Киреев возвращался по пройденной дороге, ветер наваливался на него сзади, гнал в сугробы, пытался оледенить, но попусту терял свою мощность. Киреев, отталкиваясь от него спиной, двигался медленно, словно на прогулке. Он дышал всей грудью, даже отвернул кашне, чтоб хватало воздуха. Кровь легко обегала его тело. Ему казалось, что еще никогда не было такой удивительно бодрящей и приятной погоды. Он подошел к своему дому и прошел мимо. Ему не хотелось возвращаться в душную комнату. Сердце его требовало простора. Он шел и смеялся про себя и растроганно вспоминал, как внимательно она слушала все его объяснения.

И, вероятно, на многие сотни километров к югу и к северу, востоку и западу он был единственным человеком, который гулял в эту сумасбродную, полную снега и грохота и крепкого, как диабаз, мороза ночную бурю.

21

Непомнящий сам пошутил, когда стал разговаривать: «Кто предназначен для веревки, того не возьмет нож». Он выздоравливал медленно. Уже через три дня после операции Никаноров твердо ответил Назарову: «Будет жить!» Все же он был очень слаб, и к нему никого не пускали. Он пожаловался в записке, пересланной Мартыну: «Меня со всех сторон сдавила блокада, никто пока сквозь нее не просочился».

Первый прорвал кольцо этой блокады его приятель Яков Бетту. Во второй половине января он с Наем Тэниседо и Семеном Гиндипте выпросил у Лидии Семеновны три дня отпуска для охоты и, торжественно провожаемый всеми нганасанами и другими ребятами из общежития, выехал на четверке рослых оленей в горы. Най и Семен шли сзади на лыжах. Пропадали они целую неделю, но явились, нагруженные богатой добычей — охота, точно, была великолепной.
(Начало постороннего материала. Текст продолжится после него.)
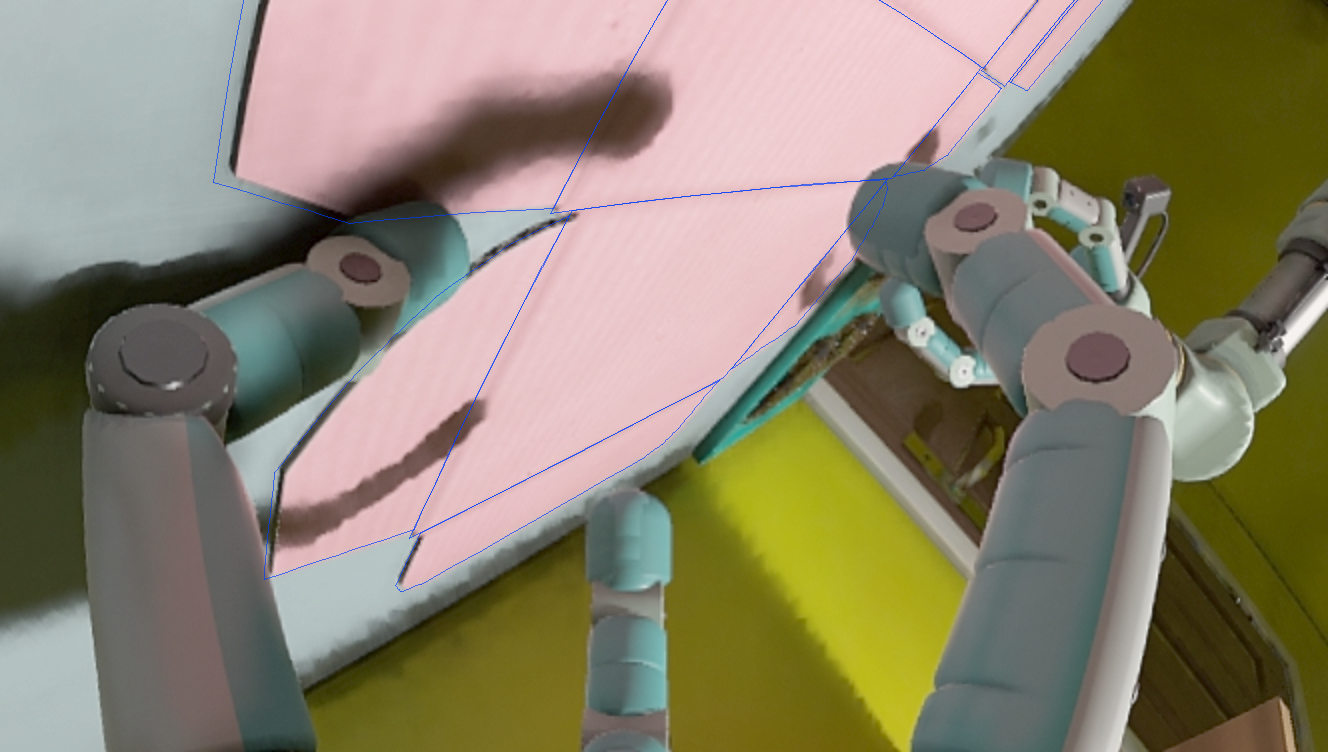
Никанорову доложили, что три закутанных в меха парня требуют свидания с Непомнящим. Он коротко распорядился: «Не пускать!» К нему опять пришли — приехавшие парни настаивают, чтобы больному были переданы их подарки. Возмущенный, он спустился вниз, чтоб самолично прогнать нахалов, и ахнул. Весь пол приемного покоя был завален трофеями удачной охоты: тут было штук двадцать куропаток, пудовая нельма, зайцы и меха — волк, три песца, серебряная лиса, несколько горностаев. Изумленный, Никаноров, не обращая внимания на меха, смотрел на куропаток и нельму.

— И это все в подарок Непомнящему? — осведомился врач.
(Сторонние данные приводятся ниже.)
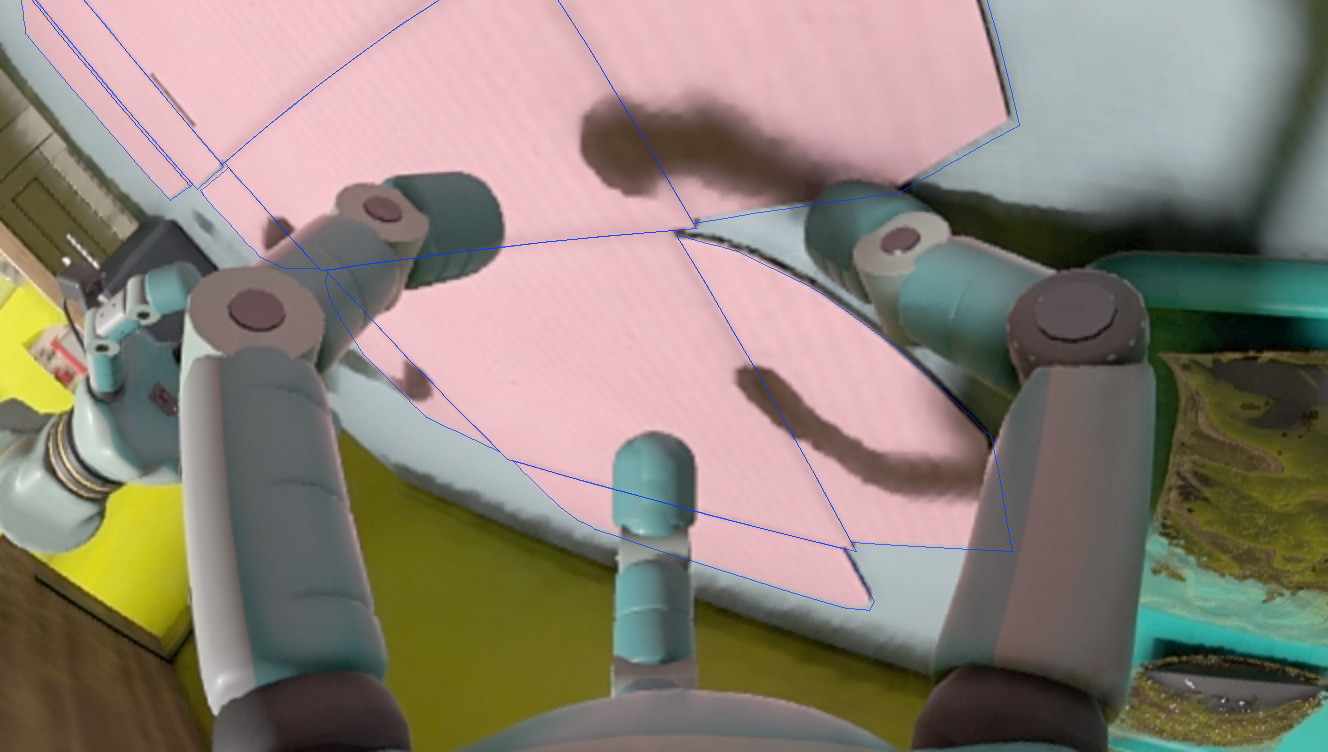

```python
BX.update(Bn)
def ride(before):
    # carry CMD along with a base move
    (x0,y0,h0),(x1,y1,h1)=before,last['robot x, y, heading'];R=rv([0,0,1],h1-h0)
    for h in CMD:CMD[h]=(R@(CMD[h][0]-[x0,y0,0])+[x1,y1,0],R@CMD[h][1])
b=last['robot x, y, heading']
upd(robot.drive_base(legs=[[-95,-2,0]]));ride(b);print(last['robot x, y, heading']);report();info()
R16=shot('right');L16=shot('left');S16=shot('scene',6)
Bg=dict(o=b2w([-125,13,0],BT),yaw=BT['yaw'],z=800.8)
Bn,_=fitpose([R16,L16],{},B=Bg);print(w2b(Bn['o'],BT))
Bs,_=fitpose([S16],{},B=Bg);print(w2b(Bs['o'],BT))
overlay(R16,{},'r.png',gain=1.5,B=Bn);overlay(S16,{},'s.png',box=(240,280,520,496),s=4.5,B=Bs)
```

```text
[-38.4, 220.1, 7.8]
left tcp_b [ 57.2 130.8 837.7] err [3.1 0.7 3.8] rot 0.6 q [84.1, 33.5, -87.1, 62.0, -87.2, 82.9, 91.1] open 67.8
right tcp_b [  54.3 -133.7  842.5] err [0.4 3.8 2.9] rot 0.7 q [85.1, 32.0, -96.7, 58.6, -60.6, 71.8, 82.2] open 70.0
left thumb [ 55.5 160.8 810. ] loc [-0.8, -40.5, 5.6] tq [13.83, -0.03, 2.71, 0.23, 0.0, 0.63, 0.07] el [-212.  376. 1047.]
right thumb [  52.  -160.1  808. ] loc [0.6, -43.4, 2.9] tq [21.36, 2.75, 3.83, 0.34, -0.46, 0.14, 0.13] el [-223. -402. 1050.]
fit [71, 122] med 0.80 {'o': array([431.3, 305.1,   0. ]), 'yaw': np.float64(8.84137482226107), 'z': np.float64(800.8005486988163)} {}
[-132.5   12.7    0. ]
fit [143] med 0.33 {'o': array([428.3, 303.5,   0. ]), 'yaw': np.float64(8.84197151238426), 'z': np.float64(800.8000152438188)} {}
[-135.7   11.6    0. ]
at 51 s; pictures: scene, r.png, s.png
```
— Все Иге! Все Иге! — согласно закричали три охотника.

— Слишком жирно для одного! — решил Никаноров. — У меня полтора месяца вся больница сидит на супе из консервов. Тут из одной только нельмы можно сварить уху на все палаты, а куропаток хватит на неделю бульонов. Василий Иванович, — обратился он к санитару, — тащите все это скорее на склад и передайте повару, что утвержденное обеденное меню для больных отменяется, сегодня бульон из потрохов.

— Доктор, пусти Иге! — попросил Яков.

После удачной реквизиции Никаноров смягчился. Он сделал вид, что не видит, как одетые в халаты гости потащили наверх все свои меха. Ничего он не сказал, когда весь второй этаж наполнился шумом, визгом и хохотом — только прошелся по коридору, заглядывая в открытые двери палат. Непомнящий, увидев врача, сам восстановил тишину, отныне беседа шла в приглушенном тоне.

— Неужели это все мне? — изумлялся Непомнящий, с восхищением поглаживая меха горностая и волка — он любил вещицы, ни на что ему не пригодные в жизни.

— Тебе, Ига! Бери, Ига! — шепотом кричали друзья.

А Най Тэниседо застенчиво вытащил из-под сакуя скатанный в трубку кусок ватмана. Это был карандашный рисунок. Четыре великолепных оленя, вздымая копыта, мчались по снежной тундре. Высокий, закутанный в меха погонщик, сам Непомнящий — черты его лица были переданы с точностью и любовью — умело правил, выпрямившись на санках, неистовым бегом своей упряжки.

— Три дня рисовал, еще до охоты, бери, Ига! — с гордостью сказал Най.

Рисунок очаровал Непомнящего, он не мог от него оторваться. И когда гости ушли, а в палату зашел завхоз с санитаром и, занеся меха в список личных вещей больного, стали утаскивать подарки на склад, Непомнящий с трудом поднялся на кровати и выдрал трубку ватмана из рук санитара.

Рисунок прибили к стене над кроватью Непомнящего. Он часто поглядывал на свое мужественное лицо, и ему уже начинало казаться, что все это в самом деле с ним было.

После этого Никаноров решил, что строгая изоляция Непомнящего теперь ни к чему, и в первый же официальный приемный день — воскресенье — к нему пустили сразу четверых: Седюка, Варю, Мартына и Бугрова, подошедших в одно время к больнице.